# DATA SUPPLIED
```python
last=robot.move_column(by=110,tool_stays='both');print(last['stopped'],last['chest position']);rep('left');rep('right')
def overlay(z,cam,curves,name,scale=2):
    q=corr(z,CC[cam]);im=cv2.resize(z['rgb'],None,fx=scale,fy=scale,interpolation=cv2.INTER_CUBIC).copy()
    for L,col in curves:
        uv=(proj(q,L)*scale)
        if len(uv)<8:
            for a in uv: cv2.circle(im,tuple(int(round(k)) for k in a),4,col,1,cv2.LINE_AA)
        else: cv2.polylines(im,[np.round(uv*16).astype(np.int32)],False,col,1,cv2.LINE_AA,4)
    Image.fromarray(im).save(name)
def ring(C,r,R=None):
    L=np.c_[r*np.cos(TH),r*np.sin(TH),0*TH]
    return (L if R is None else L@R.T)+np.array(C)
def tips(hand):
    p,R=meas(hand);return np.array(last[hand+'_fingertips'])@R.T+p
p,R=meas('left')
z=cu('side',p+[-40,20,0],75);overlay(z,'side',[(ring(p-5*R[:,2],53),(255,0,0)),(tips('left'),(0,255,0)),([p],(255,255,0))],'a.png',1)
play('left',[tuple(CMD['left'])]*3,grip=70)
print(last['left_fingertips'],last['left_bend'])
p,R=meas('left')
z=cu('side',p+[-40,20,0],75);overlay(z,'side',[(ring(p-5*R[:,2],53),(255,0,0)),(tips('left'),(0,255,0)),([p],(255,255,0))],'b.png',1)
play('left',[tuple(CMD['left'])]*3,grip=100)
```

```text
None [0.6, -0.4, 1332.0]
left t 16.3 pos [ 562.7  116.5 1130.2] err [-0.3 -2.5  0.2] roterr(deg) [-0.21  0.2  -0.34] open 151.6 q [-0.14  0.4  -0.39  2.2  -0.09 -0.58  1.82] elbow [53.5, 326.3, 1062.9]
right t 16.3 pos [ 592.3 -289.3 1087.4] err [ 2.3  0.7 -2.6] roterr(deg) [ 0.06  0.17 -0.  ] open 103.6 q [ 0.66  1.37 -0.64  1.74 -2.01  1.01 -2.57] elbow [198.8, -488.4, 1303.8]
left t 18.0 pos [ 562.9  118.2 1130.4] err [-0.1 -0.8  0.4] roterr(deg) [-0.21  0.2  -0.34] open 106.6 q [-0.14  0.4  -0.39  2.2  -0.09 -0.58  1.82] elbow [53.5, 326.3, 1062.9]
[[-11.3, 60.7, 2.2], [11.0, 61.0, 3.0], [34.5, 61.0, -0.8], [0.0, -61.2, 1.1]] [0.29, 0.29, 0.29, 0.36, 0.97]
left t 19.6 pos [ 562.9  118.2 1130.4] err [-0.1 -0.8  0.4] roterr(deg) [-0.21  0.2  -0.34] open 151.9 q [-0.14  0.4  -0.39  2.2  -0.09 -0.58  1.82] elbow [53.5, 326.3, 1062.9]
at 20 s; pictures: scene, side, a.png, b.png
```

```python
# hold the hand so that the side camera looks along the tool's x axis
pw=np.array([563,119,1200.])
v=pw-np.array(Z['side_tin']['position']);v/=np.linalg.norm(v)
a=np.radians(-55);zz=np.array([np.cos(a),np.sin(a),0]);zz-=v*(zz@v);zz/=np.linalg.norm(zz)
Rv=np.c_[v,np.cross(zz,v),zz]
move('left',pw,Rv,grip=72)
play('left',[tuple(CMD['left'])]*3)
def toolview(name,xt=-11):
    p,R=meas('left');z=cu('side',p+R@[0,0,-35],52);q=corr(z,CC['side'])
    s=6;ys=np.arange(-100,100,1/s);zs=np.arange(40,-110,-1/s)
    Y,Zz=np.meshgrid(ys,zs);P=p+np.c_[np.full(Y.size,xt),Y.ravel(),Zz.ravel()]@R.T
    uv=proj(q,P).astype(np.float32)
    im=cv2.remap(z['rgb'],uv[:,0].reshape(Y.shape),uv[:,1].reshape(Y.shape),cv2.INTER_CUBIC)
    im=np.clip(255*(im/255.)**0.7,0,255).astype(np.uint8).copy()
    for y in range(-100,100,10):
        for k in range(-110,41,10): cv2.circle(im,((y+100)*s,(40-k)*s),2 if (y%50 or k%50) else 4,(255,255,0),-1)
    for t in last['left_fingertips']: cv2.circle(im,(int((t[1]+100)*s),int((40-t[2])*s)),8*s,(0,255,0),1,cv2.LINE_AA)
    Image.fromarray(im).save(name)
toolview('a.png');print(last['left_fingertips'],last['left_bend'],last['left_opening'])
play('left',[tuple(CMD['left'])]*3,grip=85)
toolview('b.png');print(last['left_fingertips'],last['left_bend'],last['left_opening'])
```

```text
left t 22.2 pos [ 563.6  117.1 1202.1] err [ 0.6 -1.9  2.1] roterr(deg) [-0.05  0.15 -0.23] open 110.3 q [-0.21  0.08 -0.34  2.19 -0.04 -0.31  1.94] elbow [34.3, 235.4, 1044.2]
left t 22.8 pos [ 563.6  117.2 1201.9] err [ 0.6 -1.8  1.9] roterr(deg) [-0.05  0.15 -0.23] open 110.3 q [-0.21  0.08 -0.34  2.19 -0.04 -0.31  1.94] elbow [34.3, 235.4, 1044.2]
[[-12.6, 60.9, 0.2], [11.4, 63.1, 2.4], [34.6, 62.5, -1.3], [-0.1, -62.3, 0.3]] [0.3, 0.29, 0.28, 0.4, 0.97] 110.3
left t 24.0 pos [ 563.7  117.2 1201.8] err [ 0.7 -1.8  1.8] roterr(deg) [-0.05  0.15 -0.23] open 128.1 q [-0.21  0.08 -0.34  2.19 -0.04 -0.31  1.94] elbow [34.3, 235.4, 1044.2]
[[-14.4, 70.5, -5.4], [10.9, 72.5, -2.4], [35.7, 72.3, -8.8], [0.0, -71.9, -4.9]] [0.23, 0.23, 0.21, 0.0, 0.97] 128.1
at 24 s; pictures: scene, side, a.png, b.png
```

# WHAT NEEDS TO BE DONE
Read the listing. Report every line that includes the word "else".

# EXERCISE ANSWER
        else: cv2.polylines(im,[np.round(uv*16).astype(np.int32)],False,col,1,cv2.LINE_AA,4)
    return (L if R is None else L@R.T)+np.array(C)
        for k in range(-110,41,10): cv2.circle(im,((y+100)*s,(40-k)*s),2 if (y%50 or k%50) else 4,(255,255,0),-1)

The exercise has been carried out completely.